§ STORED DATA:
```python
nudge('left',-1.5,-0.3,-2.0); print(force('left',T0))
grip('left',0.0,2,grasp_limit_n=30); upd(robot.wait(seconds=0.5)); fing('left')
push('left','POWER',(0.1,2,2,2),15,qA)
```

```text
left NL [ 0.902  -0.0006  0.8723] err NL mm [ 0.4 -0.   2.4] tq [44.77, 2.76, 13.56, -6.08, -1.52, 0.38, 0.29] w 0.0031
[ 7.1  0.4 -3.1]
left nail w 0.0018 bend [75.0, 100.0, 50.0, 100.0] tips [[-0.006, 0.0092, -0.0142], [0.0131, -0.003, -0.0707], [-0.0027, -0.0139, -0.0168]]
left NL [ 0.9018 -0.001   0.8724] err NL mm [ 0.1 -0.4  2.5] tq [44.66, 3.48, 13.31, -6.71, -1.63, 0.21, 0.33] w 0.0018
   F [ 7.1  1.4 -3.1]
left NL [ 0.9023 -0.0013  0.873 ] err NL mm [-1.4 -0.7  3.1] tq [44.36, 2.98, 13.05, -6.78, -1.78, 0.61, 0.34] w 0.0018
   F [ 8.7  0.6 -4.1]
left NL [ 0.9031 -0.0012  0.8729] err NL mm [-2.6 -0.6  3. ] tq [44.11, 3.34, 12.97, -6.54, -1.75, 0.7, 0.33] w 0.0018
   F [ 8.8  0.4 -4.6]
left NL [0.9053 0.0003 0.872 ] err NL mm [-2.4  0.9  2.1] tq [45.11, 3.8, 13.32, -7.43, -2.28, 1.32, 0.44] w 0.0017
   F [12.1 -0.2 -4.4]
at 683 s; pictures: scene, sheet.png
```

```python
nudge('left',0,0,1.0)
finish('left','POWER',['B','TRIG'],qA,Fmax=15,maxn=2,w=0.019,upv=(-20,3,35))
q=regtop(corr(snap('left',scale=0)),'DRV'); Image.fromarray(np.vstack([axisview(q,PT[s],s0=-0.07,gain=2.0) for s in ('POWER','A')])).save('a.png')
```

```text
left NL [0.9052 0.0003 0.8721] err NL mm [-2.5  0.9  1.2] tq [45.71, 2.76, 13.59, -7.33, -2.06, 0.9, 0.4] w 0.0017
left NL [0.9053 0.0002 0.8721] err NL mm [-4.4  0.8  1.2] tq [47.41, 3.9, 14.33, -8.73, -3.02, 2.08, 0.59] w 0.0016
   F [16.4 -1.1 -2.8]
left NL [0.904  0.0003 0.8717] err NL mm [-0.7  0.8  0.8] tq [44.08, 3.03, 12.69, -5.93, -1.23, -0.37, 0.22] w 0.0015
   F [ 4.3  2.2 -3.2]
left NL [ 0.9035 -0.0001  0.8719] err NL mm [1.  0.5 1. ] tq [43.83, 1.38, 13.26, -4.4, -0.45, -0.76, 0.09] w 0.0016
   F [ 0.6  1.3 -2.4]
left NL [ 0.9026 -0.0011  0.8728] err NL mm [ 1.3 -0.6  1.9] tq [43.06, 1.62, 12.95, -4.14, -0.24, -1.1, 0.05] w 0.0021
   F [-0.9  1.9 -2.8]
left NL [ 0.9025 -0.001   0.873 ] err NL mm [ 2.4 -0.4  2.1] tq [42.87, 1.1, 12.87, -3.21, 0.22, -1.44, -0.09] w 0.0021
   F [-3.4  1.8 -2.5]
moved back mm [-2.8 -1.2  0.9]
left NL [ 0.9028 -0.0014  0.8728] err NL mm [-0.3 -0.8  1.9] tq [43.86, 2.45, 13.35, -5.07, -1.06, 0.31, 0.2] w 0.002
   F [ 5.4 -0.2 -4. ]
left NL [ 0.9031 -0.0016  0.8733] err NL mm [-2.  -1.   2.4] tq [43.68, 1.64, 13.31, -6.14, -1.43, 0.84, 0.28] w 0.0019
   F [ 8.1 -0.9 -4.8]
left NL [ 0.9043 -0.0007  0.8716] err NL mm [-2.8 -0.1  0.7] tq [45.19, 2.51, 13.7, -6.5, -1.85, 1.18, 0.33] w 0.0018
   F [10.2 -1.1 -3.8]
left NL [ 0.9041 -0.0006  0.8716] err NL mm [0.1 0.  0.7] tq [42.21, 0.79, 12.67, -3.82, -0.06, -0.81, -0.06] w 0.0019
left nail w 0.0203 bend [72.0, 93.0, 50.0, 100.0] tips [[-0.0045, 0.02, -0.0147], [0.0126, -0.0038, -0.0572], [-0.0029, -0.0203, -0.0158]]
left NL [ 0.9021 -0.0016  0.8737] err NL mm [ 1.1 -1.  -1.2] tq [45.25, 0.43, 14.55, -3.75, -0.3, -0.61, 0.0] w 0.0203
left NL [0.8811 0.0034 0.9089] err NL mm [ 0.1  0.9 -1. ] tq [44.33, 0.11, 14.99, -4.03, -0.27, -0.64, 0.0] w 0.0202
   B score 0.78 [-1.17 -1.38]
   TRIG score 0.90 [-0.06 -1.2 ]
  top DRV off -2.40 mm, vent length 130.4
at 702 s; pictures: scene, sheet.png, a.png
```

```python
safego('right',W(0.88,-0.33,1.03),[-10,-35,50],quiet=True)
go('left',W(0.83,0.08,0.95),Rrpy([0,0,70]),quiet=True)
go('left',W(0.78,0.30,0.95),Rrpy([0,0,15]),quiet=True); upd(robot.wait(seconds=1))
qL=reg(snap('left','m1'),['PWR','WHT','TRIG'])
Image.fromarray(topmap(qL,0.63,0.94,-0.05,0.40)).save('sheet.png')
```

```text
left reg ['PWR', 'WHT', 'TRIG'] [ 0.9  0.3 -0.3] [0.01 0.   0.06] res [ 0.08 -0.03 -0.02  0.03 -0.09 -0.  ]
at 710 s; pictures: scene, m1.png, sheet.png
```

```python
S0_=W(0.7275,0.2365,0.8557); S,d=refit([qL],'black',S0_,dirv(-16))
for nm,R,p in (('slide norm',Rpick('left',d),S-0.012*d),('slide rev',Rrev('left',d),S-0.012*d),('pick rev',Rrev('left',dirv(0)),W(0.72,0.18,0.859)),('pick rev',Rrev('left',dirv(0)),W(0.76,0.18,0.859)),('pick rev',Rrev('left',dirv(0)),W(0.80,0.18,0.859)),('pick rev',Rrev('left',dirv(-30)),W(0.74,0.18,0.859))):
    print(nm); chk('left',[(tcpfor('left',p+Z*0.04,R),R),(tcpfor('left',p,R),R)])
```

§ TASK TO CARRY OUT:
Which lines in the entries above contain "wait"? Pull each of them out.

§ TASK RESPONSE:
grip('left',0.0,2,grasp_limit_n=30); upd(robot.wait(seconds=0.5)); fing('left')
go('left',W(0.78,0.30,0.95),Rrpy([0,0,15]),quiet=True); upd(robot.wait(seconds=1))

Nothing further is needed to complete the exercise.